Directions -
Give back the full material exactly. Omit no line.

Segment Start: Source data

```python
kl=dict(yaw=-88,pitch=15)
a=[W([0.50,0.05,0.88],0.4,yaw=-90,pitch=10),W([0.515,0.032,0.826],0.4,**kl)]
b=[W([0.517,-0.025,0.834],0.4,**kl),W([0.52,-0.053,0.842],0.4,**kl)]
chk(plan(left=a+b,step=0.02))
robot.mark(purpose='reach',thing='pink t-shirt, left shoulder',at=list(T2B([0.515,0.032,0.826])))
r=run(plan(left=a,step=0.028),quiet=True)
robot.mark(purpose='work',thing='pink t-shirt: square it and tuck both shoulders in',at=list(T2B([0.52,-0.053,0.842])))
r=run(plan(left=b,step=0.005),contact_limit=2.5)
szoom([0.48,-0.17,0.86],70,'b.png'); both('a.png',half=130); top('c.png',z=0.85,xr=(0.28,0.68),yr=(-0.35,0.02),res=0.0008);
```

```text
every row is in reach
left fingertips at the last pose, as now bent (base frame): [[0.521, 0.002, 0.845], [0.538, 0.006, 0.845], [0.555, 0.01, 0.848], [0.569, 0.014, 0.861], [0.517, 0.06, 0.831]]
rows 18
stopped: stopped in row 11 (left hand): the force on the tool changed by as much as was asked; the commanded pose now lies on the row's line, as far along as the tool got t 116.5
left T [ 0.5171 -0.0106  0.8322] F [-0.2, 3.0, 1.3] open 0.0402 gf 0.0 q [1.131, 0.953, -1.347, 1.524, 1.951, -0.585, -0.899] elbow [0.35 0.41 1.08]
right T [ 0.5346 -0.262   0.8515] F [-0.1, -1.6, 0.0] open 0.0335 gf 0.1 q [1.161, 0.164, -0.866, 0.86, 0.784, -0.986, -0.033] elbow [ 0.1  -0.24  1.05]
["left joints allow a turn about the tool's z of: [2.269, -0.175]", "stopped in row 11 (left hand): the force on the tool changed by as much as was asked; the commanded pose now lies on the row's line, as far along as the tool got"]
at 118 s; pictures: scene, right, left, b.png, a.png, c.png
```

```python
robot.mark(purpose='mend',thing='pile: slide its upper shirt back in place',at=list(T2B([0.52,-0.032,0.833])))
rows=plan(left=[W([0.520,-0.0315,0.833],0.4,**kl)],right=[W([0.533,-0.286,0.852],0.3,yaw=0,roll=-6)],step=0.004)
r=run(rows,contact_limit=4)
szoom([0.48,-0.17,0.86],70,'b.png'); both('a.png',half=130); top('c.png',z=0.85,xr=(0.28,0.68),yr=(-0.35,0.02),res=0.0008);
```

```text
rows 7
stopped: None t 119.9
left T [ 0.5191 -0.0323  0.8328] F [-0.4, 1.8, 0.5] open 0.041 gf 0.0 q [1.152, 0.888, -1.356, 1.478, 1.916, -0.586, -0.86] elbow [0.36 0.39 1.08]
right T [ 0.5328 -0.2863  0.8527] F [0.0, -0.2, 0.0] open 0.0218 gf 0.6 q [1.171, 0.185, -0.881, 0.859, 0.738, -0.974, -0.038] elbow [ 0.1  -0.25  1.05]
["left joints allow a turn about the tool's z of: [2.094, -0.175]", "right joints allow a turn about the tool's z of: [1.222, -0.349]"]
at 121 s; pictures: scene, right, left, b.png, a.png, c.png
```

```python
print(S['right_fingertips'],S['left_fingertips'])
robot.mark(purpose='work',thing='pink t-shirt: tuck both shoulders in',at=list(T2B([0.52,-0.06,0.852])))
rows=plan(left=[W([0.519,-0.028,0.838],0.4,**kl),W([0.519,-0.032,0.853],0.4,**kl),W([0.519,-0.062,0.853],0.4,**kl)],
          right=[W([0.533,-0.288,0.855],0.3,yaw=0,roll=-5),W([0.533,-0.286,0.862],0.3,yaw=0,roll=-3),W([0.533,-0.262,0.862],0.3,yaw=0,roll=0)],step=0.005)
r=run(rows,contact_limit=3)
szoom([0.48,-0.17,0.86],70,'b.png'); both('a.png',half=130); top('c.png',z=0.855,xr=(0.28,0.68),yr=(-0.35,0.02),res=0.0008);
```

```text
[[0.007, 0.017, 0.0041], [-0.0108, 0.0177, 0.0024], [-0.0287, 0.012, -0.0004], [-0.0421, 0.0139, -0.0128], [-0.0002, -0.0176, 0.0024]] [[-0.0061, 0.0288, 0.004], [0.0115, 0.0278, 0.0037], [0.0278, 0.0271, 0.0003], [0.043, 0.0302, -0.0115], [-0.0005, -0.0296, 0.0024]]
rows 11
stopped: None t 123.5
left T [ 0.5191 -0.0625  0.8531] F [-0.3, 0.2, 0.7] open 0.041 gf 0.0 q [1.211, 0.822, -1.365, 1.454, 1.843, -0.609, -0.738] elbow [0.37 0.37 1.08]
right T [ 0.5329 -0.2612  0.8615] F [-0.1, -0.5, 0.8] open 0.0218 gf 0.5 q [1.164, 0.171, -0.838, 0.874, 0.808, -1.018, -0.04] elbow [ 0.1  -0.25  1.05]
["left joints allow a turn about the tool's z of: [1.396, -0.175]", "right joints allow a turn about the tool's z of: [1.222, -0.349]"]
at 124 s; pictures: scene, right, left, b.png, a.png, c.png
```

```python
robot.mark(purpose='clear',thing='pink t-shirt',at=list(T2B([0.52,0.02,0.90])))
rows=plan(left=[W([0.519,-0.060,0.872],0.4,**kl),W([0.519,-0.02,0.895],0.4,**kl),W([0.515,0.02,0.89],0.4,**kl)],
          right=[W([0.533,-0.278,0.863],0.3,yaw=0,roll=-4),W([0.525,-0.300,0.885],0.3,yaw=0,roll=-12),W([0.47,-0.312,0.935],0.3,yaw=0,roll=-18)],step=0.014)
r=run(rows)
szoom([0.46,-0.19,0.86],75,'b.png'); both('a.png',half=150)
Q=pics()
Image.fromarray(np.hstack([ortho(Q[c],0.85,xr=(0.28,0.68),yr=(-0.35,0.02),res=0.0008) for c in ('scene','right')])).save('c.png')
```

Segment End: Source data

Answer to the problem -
```python
kl=dict(yaw=-88,pitch=15)
a=[W([0.50,0.05,0.88],0.4,yaw=-90,pitch=10),W([0.515,0.032,0.826],0.4,**kl)]
b=[W([0.517,-0.025,0.834],0.4,**kl),W([0.52,-0.053,0.842],0.4,**kl)]
chk(plan(left=a+b,step=0.02))
robot.mark(purpose='reach',thing='pink t-shirt, left shoulder',at=list(T2B([0.515,0.032,0.826])))
r=run(plan(left=a,step=0.028),quiet=True)
robot.mark(purpose='work',thing='pink t-shirt: square it and tuck both shoulders in',at=list(T2B([0.52,-0.053,0.842])))
r=run(plan(left=b,step=0.005),contact_limit=2.5)
szoom([0.48,-0.17,0.86],70,'b.png'); both('a.png',half=130); top('c.png',z=0.85,xr=(0.28,0.68),yr=(-0.35,0.02),res=0.0008);
```

```text
every row is in reach
left fingertips at the last pose, as now bent (base frame): [[0.521, 0.002, 0.845], [0.538, 0.006, 0.845], [0.555, 0.01, 0.848], [0.569, 0.014, 0.861], [0.517, 0.06, 0.831]]
rows 18
stopped: stopped in row 11 (left hand): the force on the tool changed by as much as was asked; the commanded pose now lies on the row's line, as far along as the tool got t 116.5
left T [ 0.5171 -0.0106  0.8322] F [-0.2, 3.0, 1.3] open 0.0402 gf 0.0 q [1.131, 0.953, -1.347, 1.524, 1.951, -0.585, -0.899] elbow [0.35 0.41 1.08]
right T [ 0.5346 -0.262   0.8515] F [-0.1, -1.6, 0.0] open 0.0335 gf 0.1 q [1.161, 0.164, -0.866, 0.86, 0.784, -0.986, -0.033] elbow [ 0.1  -0.24  1.05]
["left joints allow a turn about the tool's z of: [2.269, -0.175]", "stopped in row 11 (left hand): the force on the tool changed by as much as was asked; the commanded pose now lies on the row's line, as far along as the tool got"]
at 118 s; pictures: scene, right, left, b.png, a.png, c.png
```

```python
robot.mark(purpose='mend',thing='pile: slide its upper shirt back in place',at=list(T2B([0.52,-0.032,0.833])))
rows=plan(left=[W([0.520,-0.0315,0.833],0.4,**kl)],right=[W([0.533,-0.286,0.852],0.3,yaw=0,roll=-6)],step=0.004)
r=run(rows,contact_limit=4)
szoom([0.48,-0.17,0.86],70,'b.png'); both('a.png',half=130); top('c.png',z=0.85,xr=(0.28,0.68),yr=(-0.35,0.02),res=0.0008);
```

```text
rows 7
stopped: None t 119.9
left T [ 0.5191 -0.0323  0.8328] F [-0.4, 1.8, 0.5] open 0.041 gf 0.0 q [1.152, 0.888, -1.356, 1.478, 1.916, -0.586, -0.86] elbow [0.36 0.39 1.08]
right T [ 0.5328 -0.2863  0.8527] F [0.0, -0.2, 0.0] open 0.0218 gf 0.6 q [1.171, 0.185, -0.881, 0.859, 0.738, -0.974, -0.038] elbow [ 0.1  -0.25  1.05]
["left joints allow a turn about the tool's z of: [2.094, -0.175]", "right joints allow a turn about the tool's z of: [1.222, -0.349]"]
at 121 s; pictures: scene, right, left, b.png, a.png, c.png
```

```python
print(S['right_fingertips'],S['left_fingertips'])
robot.mark(purpose='work',thing='pink t-shirt: tuck both shoulders in',at=list(T2B([0.52,-0.06,0.852])))
rows=plan(left=[W([0.519,-0.028,0.838],0.4,**kl),W([0.519,-0.032,0.853],0.4,**kl),W([0.519,-0.062,0.853],0.4,**kl)],
          right=[W([0.533,-0.288,0.855],0.3,yaw=0,roll=-5),W([0.533,-0.286,0.862],0.3,yaw=0,roll=-3),W([0.533,-0.262,0.862],0.3,yaw=0,roll=0)],step=0.005)
r=run(rows,contact_limit=3)
szoom([0.48,-0.17,0.86],70,'b.png'); both('a.png',half=130); top('c.png',z=0.855,xr=(0.28,0.68),yr=(-0.35,0.02),res=0.0008);
```

```text
[[0.007, 0.017, 0.0041], [-0.0108, 0.0177, 0.0024], [-0.0287, 0.012, -0.0004], [-0.0421, 0.0139, -0.0128], [-0.0002, -0.0176, 0.0024]] [[-0.0061, 0.0288, 0.004], [0.0115, 0.0278, 0.0037], [0.0278, 0.0271, 0.0003], [0.043, 0.0302, -0.0115], [-0.0005, -0.0296, 0.0024]]
rows 11
stopped: None t 123.5
left T [ 0.5191 -0.0625  0.8531] F [-0.3, 0.2, 0.7] open 0.041 gf 0.0 q [1.211, 0.822, -1.365, 1.454, 1.843, -0.609, -0.738] elbow [0.37 0.37 1.08]
right T [ 0.5329 -0.2612  0.8615] F [-0.1, -0.5, 0.8] open 0.0218 gf 0.5 q [1.164, 0.171, -0.838, 0.874, 0.808, -1.018, -0.04] elbow [ 0.1  -0.25  1.05]
["left joints allow a turn about the tool's z of: [1.396, -0.175]", "right joints allow a turn about the tool's z of: [1.222, -0.349]"]
at 124 s; pictures: scene, right, left, b.png, a.png, c.png
```

```python
robot.mark(purpose='clear',thing='pink t-shirt',at=list(T2B([0.52,0.02,0.90])))
rows=plan(left=[W([0.519,-0.060,0.872],0.4,**kl),W([0.519,-0.02,0.895],0.4,**kl),W([0.515,0.02,0.89],0.4,**kl)],
          right=[W([0.533,-0.278,0.863],0.3,yaw=0,roll=-4),W([0.525,-0.300,0.885],0.3,yaw=0,roll=-12),W([0.47,-0.312,0.935],0.3,yaw=0,roll=-18)],step=0.014)
r=run(rows)
szoom([0.46,-0.19,0.86],75,'b.png'); both('a.png',half=150)
Q=pics()
Image.fromarray(np.hstack([ortho(Q[c],0.85,xr=(0.28,0.68),yr=(-0.35,0.02),res=0.0008) for c in ('scene','right')])).save('c.png')
```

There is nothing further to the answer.